SAN JOSE, Calif. — A group of 11 high tech companies that have combined their clout to buy, license and sell strategic patents may point the way for more patent pools to come in a maturing market for intellectual property.

Allied Security Trust I came out of stealth mode this week following a report Monday (June 30) in the Wall Street Journal. In an interview with EE Times Wednesday (July 2), the group's chief executive, a former vice president of IP and licensing at IBM, provided the most detailed disclosure to date about the group's goals and operations.

The group aims to lower the rising costs of patent litigation by proactively acquiring key patents as they come on the market. An increasing number of companies are asserting patents as part of their business, many of them so-called trolls who have no other products than the patents they buy, license and litigate.

"We are fundamentally a defensive agency procuring patents on behalf of our members," said Brian Hinman, chief executive of Allied. "We are not an investment vehicle, and our objective is not to make money," he added.

"I think this will start a trend of further pooling and other new models being created to address the troll threat," said Mike McLean, a vice president at Semiconductor Insights, a division of TechInsights which publishes EE Times. "It's good to see companies taking creative action to address this challenge to their businesses rather than just complaining about it being unfair," he added.

Allied's members include Cisco Systems, Ericsson, Google, Hewlett-Packard and Verizon and six other companies who do not want to be named. As many as three other companies are expected to become members in the next 30 days, said Hinman.

"I am interested in only the patents that are strategic or potentially problematic for a subset of our members," said Hinman, who refused to disclose the number of patents he has bought or sold since the group was formed with four members in March 2007.

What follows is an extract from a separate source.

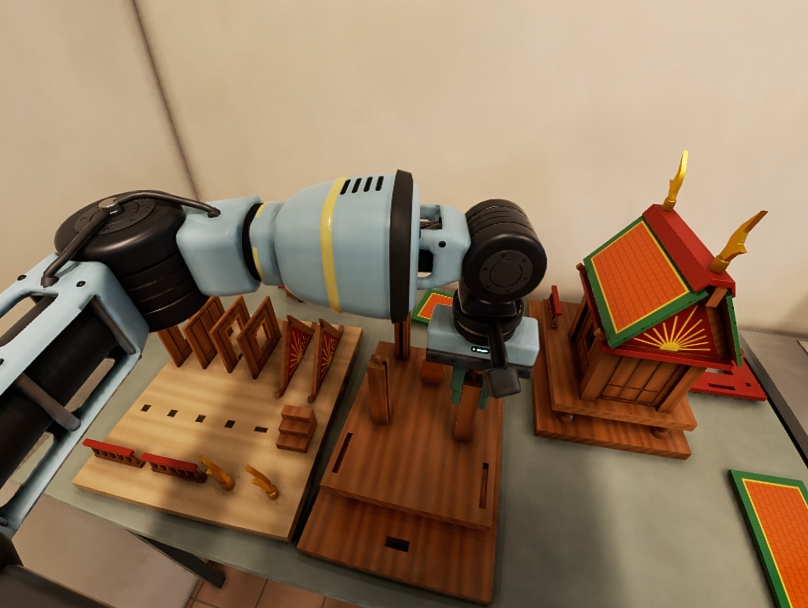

Each company puts $5 million into an escrow account used as working capital to buy patents that members can then license.

Allied works with a network of 38 patent brokers who compile a weekly list of available patents that Allied circulates to its members. They can choose to contribute any amount they wish to buy any number of the patents on the list. Allied eventually re-sells the patents with proceeds going back to the companies who paid to buy them.

"It's a catch-and-release formula handled on an opt-in basis," said Hinman.

"Patents have to be gone is a fixed amount of time," he added. "The objective is to recoup a portion of the cost of the investments because we are not a patent-holding company."

Allied's name was deliberately generic to provide a degree of confidentiality. The company creates an independent legal entity when it buys and sells patents to further obscure its identity so that buyers and sellers do not realize its big-company backing and raise or lower prices accordingly.

To keep its costs low, Allied operates on something of a shoestring with a chief technologist and finance officer and small administrative staff but all legal and IT functions outsourced. It does plan to expand its technical staff to increase its capability for handling due diligence on patents.